'Old' media relationship with 'new' media
'New media', 'Networked media', 'Digital media', 'Future media' - whatever it is you call it, it has actually been with us for the best part of two decades now. You wouldn't always know that from some of the attitudes you see from 'old media' or 'mainstream media'.
Or 'dead media' as some people would have it.
I'm fascinated by how these traditional large broadcasters and publishers have adapted to the new world, and I have frequently blogged about where they have collided.
This year, I pondered on 7 ways the UK media scene resembles Doctor Who monsters.
A seemingly recent development in social media has been the 'Twitter mob'. Increased networked interactivity has allowed complaining campaigns to gather ever more momentum from the "Jerry Springer: The Opera" furore to the Brand/Ross phone prank scandal.
Responding online to these campaigns is tricky to get right, as I blogged about in "BBC fails the online Brand damage limitation test" and "What Jan Moir can teach us about handling an Internet brand crisis".
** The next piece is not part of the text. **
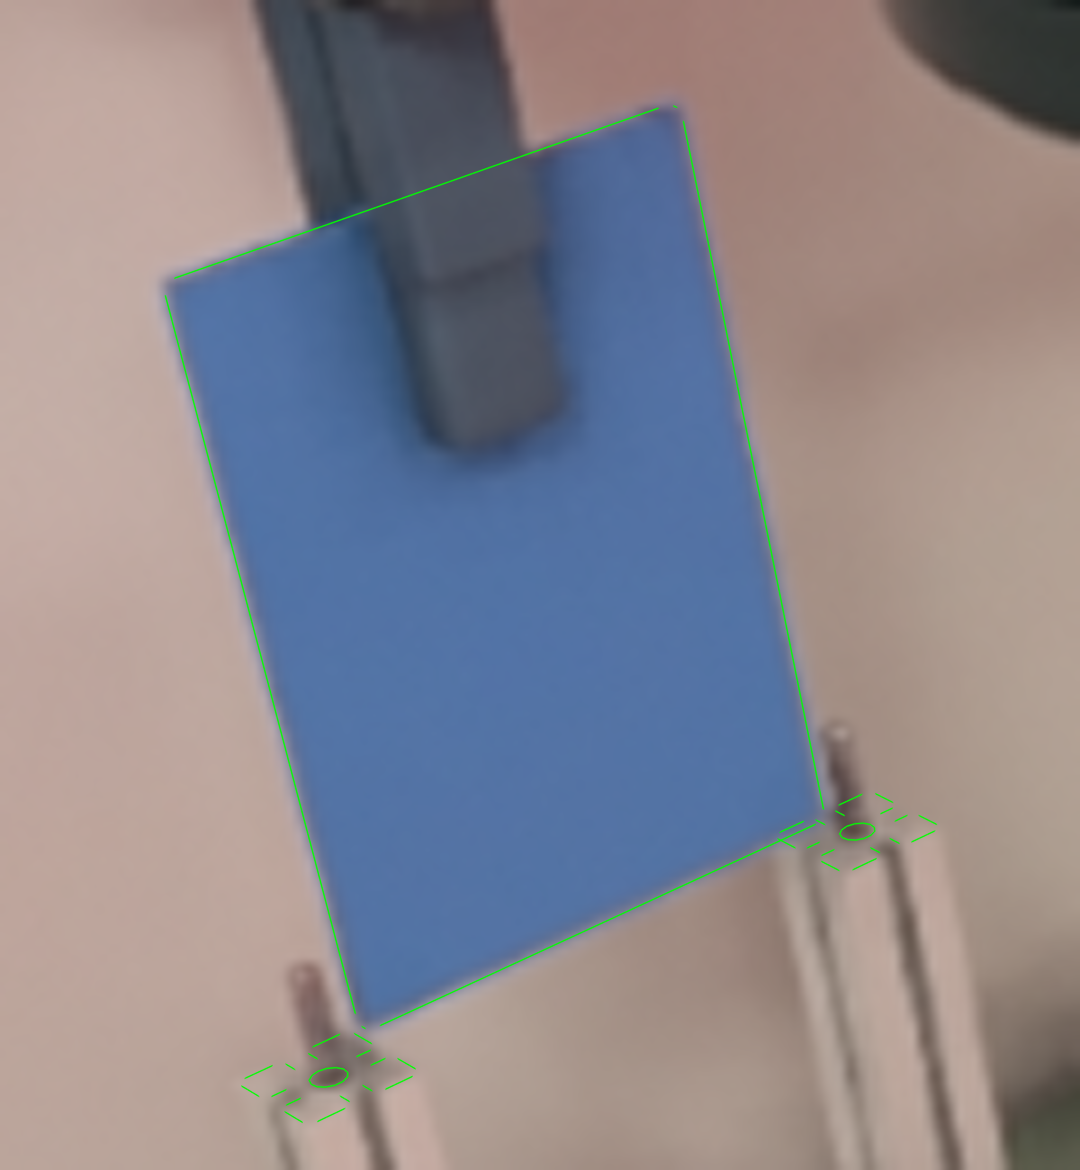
One recurring issues is that savvy Internet users can fact-check articles or do further research on a topic at the click of a Google "I'm feeling lucky" button. These makes it all the more obvious when newspapers omit key facts or fail to retract false claims. The mysterious case of The Telegraph's anonymous columnist who cost the BBC £45,000 is one example. Other posts I've written around this topic include "the Phil Spector Twitter hoax shows online honesty gap between bloggers and newspapers" and "The meerkat photograph hoax review - which UK newspapers admitted online to being duped?".
And there are the moments when 'old media' go beyond failing a 'best practice' test, and into territory where they are just utterly wrong - like lifting uncredited copyright photos from blogs and Flickr and turning them into 'news stories', republishing internet myths about left-handed people, retracting allegations in headlines but not in HTML <TITLE> tags and writing incriminating 'alt text'.
Lots of things that were taken for granted as established practice in the 'old media' world look odd in a connected and networked one. In And on the seventh day... I looked at how separate branding for Sunday newspapers looks like an oddity when sister papers all have the same websites.
And finally, there are the moments when publishers do things on the web or in print that are frankly downright bizarre, like when Woman's Own got a print 'blog' and the Daily Express RSS feeds were in Latin...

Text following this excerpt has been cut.